American genius biographer Clifford Pickover, in his 1998 Strange Brains and Genius, seems to have been the first to call attention to the peculiar phenomenon. [1]

English self-taught electrical engineer, mathematician, and physicist Oliver Heaviside (1850-1925), the person who condensed Maxwell's field equations with 20 variables down to four equations with two variables, had very specific food preferences and an unnatural interest in food. He sometimes lived like a cat, drinking bowls of milk for days. Milk, and nothing else.

Serbian-born American electrical engineer Nikola Tesla, as Pickover reports, also lived on milk, and for many years. [1] Tesla’s milk eating habits and number peculiarities, as biographer Carol Dommermuth-Costa reports, outlined below: [2]

“In his later years, [Tesla’s] meals often consisted of a bowl of milk. His eating habits remained odd. Obsessed by numbers that were divisible by three, he always required eighteen cloth napkins to be placed near his plate so that he could clean each glass, utensil, and dish before using them and then discard the napkin. Also, whenever he needed to wipe his mouth during the meal, he used a clean napkin. This eccentricity also applied to the number of towels that he required in the bathroom. He insisted that either fifteen or eighteen clean towels be on hand when he washed or bathed.”

Tesla, in respect to dietary numbers and milk, is thus strikingly similar to the milk dietary habits of Howard Hughes and his number of peas he required during; always requested his diners with twelve peas, no more, no less (Ѻ)

Likewise, Thomas Edison's only foods were milk and the occasional glass of orange juice. [1]

Irish chemist Richard Kirwan, the “brilliant 18th-century polymath”, as Pickover describes him, existed entirely on a diet of only milk and ham.

The most-famous film depiction of the genius milk phenomenon is the “come in with the milk” scene from the 2004 film The Aviator based on the existence reaction of American aviation and film pioneer Howard Hughes (IQ=175±) (see also: why is this site here), as shown adjacent, wherein one can count 60 milk bottles filled with urine.

The 1971 film A Clockwork Orange written, directed and produced by Stanley Kubrick, adapted from Anthony Burgess's 1962 novella A Clockwork Orange, has a similar sort of milk scene.

Theodore Kaczynski (IQ=165), math prodigy turned unabomber, as noted by his college dorm mates, had a room piled with trash two feet deep underneath it all were what smelled like unused cartons of milk.
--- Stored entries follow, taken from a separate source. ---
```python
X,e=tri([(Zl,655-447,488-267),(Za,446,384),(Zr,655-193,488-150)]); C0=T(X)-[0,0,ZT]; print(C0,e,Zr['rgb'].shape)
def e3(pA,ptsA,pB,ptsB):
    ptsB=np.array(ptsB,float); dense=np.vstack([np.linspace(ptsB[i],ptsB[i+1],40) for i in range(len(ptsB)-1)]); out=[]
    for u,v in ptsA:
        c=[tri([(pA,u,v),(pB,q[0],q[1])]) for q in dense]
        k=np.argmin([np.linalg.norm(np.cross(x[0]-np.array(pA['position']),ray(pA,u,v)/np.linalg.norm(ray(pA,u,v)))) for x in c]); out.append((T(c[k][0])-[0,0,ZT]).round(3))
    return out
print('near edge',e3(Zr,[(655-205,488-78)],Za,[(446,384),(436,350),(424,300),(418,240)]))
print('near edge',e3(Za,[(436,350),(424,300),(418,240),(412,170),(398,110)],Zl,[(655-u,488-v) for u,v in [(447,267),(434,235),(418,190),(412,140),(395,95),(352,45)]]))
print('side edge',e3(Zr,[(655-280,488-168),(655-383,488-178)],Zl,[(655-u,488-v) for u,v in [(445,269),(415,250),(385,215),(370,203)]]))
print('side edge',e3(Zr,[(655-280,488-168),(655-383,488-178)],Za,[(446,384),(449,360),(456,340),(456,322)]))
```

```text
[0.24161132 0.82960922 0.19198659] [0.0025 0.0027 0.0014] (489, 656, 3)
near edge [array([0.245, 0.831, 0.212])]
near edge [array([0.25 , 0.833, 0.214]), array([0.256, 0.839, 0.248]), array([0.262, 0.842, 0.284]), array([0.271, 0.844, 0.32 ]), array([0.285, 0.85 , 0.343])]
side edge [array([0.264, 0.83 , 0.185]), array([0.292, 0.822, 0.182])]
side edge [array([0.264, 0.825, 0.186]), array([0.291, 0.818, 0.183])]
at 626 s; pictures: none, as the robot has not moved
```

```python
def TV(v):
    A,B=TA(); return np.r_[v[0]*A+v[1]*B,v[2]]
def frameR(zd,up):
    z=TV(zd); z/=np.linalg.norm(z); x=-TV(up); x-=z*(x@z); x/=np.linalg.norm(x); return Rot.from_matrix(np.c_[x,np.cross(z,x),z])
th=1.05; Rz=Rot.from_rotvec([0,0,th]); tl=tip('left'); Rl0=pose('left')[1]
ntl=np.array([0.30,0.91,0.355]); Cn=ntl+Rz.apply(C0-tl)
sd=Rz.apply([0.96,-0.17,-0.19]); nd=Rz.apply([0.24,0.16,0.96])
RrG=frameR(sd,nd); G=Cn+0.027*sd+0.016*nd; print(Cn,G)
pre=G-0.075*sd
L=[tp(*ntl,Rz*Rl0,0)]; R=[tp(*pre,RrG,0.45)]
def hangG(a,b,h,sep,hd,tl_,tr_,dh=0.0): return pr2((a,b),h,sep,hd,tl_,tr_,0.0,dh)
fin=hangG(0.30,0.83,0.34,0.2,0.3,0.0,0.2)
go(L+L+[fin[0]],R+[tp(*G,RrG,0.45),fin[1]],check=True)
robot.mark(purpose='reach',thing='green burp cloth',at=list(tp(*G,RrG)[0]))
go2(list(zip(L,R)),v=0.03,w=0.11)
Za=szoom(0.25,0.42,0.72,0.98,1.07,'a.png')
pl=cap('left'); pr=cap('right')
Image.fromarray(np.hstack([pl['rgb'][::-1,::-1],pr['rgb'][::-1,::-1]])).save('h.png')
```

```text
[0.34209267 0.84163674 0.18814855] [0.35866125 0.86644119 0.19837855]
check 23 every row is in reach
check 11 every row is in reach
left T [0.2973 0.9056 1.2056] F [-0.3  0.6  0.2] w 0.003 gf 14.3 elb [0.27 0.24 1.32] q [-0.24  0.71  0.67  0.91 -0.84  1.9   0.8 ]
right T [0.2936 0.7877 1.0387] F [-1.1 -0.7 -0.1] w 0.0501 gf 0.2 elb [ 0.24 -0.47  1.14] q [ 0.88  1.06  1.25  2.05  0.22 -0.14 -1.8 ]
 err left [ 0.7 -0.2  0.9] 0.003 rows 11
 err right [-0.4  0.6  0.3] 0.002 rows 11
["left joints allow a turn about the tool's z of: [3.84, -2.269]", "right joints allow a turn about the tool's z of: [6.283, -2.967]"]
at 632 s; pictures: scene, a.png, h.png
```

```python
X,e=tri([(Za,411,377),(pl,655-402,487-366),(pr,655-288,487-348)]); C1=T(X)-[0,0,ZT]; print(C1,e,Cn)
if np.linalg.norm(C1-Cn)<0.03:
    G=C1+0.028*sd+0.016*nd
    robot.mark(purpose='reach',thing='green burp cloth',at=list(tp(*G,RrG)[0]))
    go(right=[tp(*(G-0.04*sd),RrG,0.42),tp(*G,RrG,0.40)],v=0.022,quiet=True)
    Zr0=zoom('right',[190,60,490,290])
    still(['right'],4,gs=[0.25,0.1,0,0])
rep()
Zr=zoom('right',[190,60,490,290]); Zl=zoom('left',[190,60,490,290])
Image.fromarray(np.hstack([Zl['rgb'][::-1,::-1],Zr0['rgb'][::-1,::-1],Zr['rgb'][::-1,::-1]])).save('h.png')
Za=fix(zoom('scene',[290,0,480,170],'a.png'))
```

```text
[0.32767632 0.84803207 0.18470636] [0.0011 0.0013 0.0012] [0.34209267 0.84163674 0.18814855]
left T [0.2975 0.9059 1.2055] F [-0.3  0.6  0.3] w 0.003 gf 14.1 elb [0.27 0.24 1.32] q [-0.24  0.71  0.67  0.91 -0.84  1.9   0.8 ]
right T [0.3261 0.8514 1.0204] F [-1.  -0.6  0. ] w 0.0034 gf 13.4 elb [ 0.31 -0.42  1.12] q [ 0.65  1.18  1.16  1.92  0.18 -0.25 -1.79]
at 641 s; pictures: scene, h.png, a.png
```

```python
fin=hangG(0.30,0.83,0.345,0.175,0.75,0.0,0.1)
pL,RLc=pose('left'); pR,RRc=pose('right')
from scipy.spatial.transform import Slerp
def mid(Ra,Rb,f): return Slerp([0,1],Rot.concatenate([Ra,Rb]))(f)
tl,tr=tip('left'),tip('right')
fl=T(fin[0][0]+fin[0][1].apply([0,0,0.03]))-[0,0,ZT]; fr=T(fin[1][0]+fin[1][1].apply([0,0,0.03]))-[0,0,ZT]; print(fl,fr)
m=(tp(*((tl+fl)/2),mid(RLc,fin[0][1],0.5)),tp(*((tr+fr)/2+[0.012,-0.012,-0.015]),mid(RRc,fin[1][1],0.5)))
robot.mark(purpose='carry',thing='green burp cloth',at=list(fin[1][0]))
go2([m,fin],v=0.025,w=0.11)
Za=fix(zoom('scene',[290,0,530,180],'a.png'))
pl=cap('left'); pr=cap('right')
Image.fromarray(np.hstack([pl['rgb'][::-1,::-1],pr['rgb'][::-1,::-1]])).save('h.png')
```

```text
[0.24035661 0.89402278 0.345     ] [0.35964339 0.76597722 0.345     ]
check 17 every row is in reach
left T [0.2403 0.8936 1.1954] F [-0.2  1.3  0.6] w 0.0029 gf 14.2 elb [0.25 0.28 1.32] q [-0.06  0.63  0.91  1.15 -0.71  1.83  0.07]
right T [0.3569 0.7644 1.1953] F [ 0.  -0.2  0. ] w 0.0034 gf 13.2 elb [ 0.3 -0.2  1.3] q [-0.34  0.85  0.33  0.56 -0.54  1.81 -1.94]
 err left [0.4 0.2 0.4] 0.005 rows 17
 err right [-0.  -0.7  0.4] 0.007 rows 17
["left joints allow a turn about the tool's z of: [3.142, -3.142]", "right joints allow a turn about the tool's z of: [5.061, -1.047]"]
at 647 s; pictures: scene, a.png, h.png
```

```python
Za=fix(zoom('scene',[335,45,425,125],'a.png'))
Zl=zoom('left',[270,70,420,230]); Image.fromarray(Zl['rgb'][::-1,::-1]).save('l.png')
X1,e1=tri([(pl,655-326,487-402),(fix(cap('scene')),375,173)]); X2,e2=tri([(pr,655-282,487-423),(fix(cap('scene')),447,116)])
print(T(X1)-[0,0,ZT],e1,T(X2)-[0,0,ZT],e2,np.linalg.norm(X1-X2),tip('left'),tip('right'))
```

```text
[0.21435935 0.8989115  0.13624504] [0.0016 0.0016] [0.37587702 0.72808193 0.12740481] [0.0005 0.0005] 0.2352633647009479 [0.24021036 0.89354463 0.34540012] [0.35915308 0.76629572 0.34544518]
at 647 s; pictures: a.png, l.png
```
American electrochemical engineer Libb Thims (IQ=160-230±) frequently consumes upwards of 2 liters of milk per day (1%, 2% or sometimes whole), or 2-3 per week, especially so after long extended 10-hour+ periods of study, after which milk is the only thing that will quench and calm the brain.

References
1. Pickover, Clifford A. (1998). Strange Brains and Genius: the Secret Lives of Eccentric Scientists and Madman (milk, pg. 70 + backcover). Quill.
2. Dommermuth-Costa, Carol. (1998). Nikola Tesla: a Spark of Genius (pg. 128). Twenty-First Century Books.

Further reading
● Jacob, Matthew and Jacob, Mark. (2010). What the Great Ate: a Curious History of Food and Fame (milk, 44+ pgs). Random House.